Un projet de redécoupage des circonscriptions électorales en Virginie, visant à donner aux démocrates quatre sièges supplémentaires à la Chambre des représentants américaine, a été suspendu jeudi par un tribunal. Cette décision intervient alors que les républicains multiplient les efforts similaires dans d’autres États, déclenchant une bataille nationale pour le contrôle du Congrès.
Le procureur général de Virginie, Jay Jones, a annoncé son intention de faire appel de la décision rendue par un tribunal de circuit de Tazewell. Cette décision fait suite à une requête d’ordonnance d’interdiction temporaire déposée par le Comité national républicain et le Comité national républicain du Congrès, qui contestent la légalité du calendrier et de la formulation du référendum.
Bien que provisoire, cette suspension pourrait compromettre la tenue du référendum prévu le 21 avril. L’ordonnance d’interdiction est en vigueur jusqu’au 18 mars, date à laquelle le vote anticipé doit débuter le 6 mars.
Les républicains, représentés par les élus Ben Cline et Morgan Griffith, soutiennent que les démocrates ont précipité l’adoption de lois relatives au redécoupage, malgré des obstacles juridiques. Dans un communiqué, le Comité national républicain a salué une « victoire massive dans la défense d’une représentation équitable pour chaque habitant de Virginie ».
Ce n’est pas la première fois que le juge Jack Hurley Jr., de la Cour de circuit de Tazewell, se prononce contre le plan démocrate. En janvier, il avait déjà jugé qu’une résolution visant à modifier la Constitution avait été adoptée illégalement lors d’une session législative extraordinaire, trop proche des élections de mi-mandat. La Cour suprême de l’État avait toutefois autorisé le référendum à se dérouler en attendant l’examen de l’appel.
Cette affaire s’inscrit dans un contexte national de redécoupage des circonscriptions, initié l’année dernière par l’ancien président Donald Trump, qui avait incité les responsables républicains du Texas à redessiner les cartes électorales pour favoriser son parti. Les républicains espèrent ainsi gagner jusqu’à neuf sièges supplémentaires à la Chambre des représentants dans plusieurs États (Texas, Missouri, Caroline du Nord et Ohio). Les démocrates, de leur côté, visent à remporter six sièges en Californie et dans l’Utah, et espèrent compenser, en partie ou en totalité, les trois sièges restants en Virginie.

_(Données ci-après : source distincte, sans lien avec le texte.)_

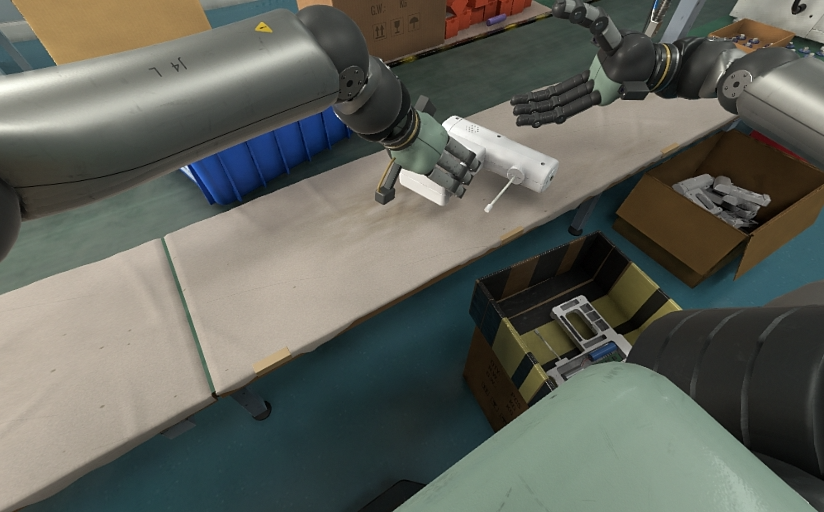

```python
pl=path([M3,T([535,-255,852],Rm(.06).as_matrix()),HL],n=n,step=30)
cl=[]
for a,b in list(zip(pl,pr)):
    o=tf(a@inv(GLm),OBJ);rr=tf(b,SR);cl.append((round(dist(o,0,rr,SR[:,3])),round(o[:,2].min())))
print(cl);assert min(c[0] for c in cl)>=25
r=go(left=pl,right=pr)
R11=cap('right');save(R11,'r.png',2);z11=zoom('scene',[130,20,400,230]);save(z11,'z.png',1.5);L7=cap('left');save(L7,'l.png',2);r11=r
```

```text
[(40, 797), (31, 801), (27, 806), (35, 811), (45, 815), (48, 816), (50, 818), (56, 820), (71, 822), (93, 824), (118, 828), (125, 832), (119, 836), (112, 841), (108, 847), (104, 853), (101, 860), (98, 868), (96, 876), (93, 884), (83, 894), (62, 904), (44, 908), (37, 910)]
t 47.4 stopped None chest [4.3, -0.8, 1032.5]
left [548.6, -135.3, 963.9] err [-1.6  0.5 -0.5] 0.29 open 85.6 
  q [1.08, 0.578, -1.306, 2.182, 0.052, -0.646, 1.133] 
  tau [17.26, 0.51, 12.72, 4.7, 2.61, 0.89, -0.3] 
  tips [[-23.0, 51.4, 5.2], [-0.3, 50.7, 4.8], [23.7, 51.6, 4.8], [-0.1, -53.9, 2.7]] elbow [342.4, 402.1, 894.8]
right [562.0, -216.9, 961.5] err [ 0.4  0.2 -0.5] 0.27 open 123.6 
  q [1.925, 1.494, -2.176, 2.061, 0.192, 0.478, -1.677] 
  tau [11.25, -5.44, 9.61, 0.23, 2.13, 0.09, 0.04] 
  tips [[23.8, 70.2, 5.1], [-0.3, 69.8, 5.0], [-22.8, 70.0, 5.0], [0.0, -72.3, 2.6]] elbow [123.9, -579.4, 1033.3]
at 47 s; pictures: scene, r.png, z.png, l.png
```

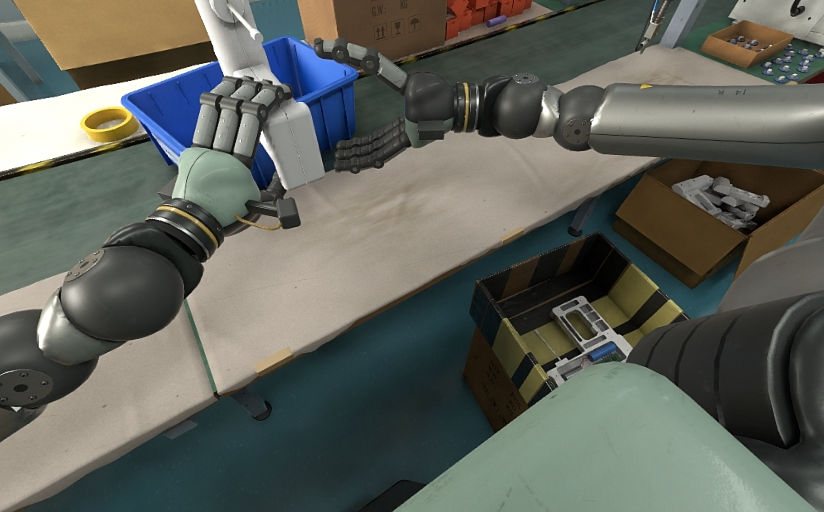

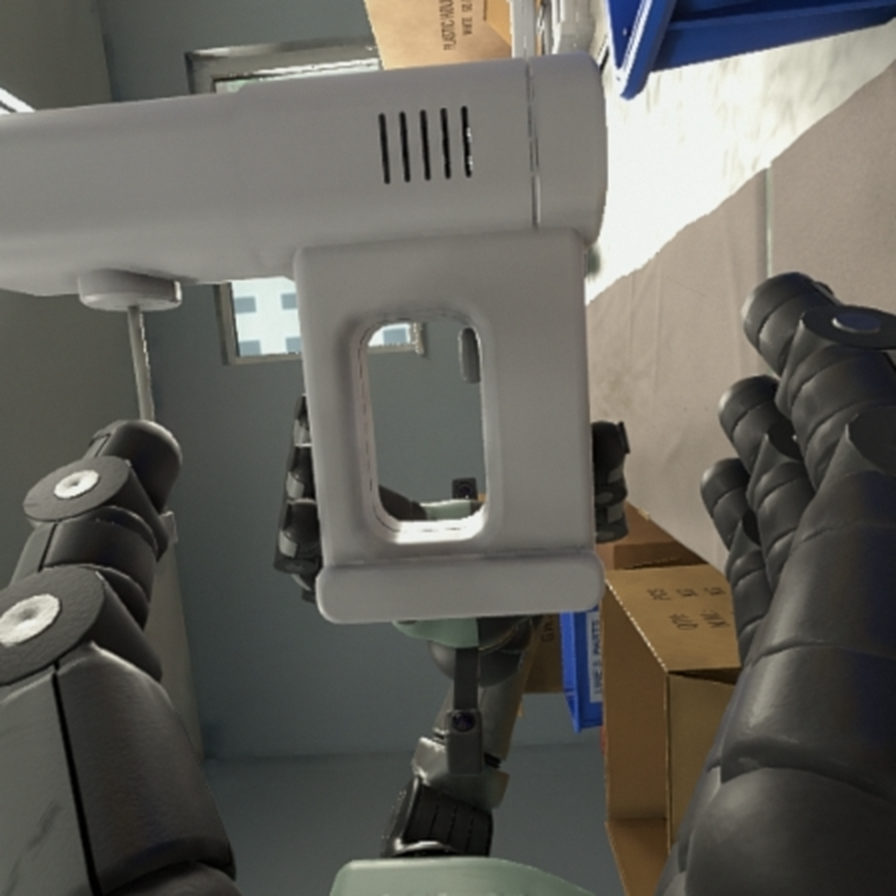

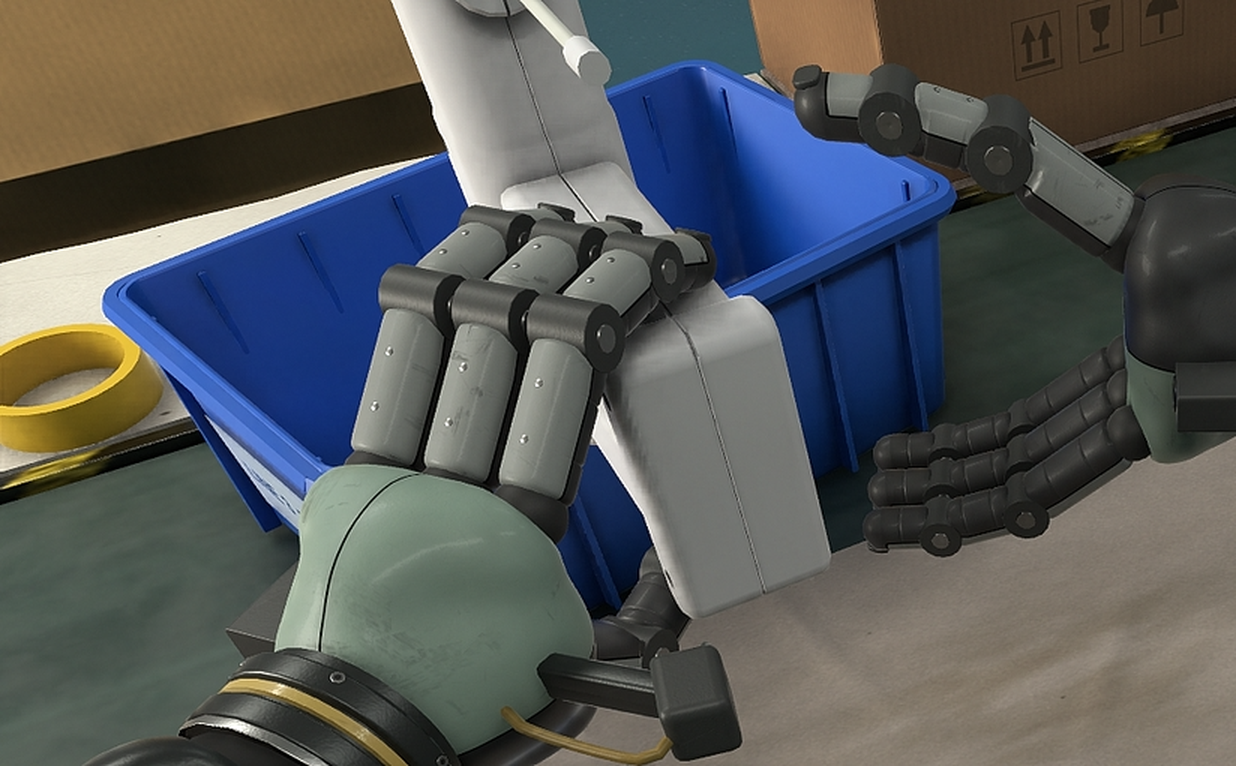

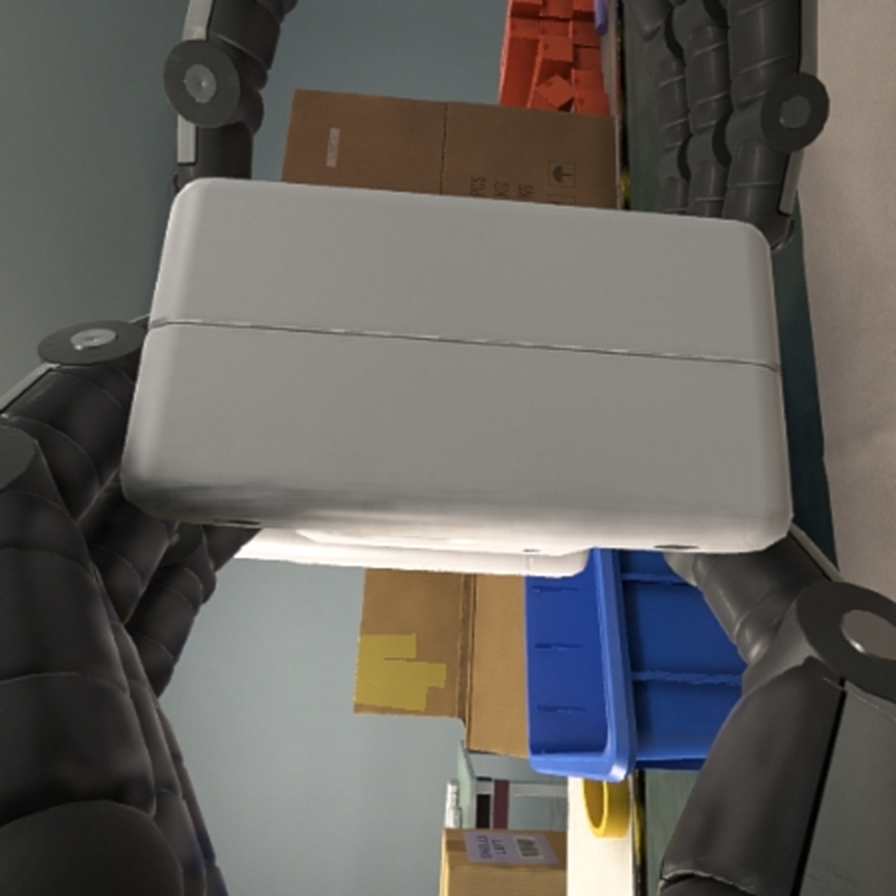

Avant la décision de jeudi, les démocrates étaient optimistes, ayant présenté un projet de carte qui pourrait leur donner quatre sièges supplémentaires. Le président de la Chambre des représentants de Virginie, Don Scott, a déclaré être convaincu que l’ordonnance du tribunal serait annulée. « La Cour suprême de Virginie a déjà clairement indiqué que cette question serait soumise aux électeurs, mais les républicains, mécontents de cette décision, sont retournés vers leur juge favorable », a-t-il déclaré.
Les démocrates avaient également tenté de limiter le nombre de tribunaux susceptibles de se saisir de telles affaires. Après le dépôt de la première plainte républicaine à Tazewell, une région conservatrice du sud-ouest de la Virginie, les législateurs démocrates avaient adopté une loi stipulant que les actions en justice liées aux amendements constitutionnels ou à leurs élections ne pourraient être portées que devant la Cour de circuit de la ville de Richmond. La gouverneure démocrate de Virginie, Abigail Spanberger, avait signé cette loi et fixé la date du référendum au 21 avril. Les républicains ont toutefois maintenu que Tazewell restait un lieu approprié, une position que le juge Hurley a acceptée.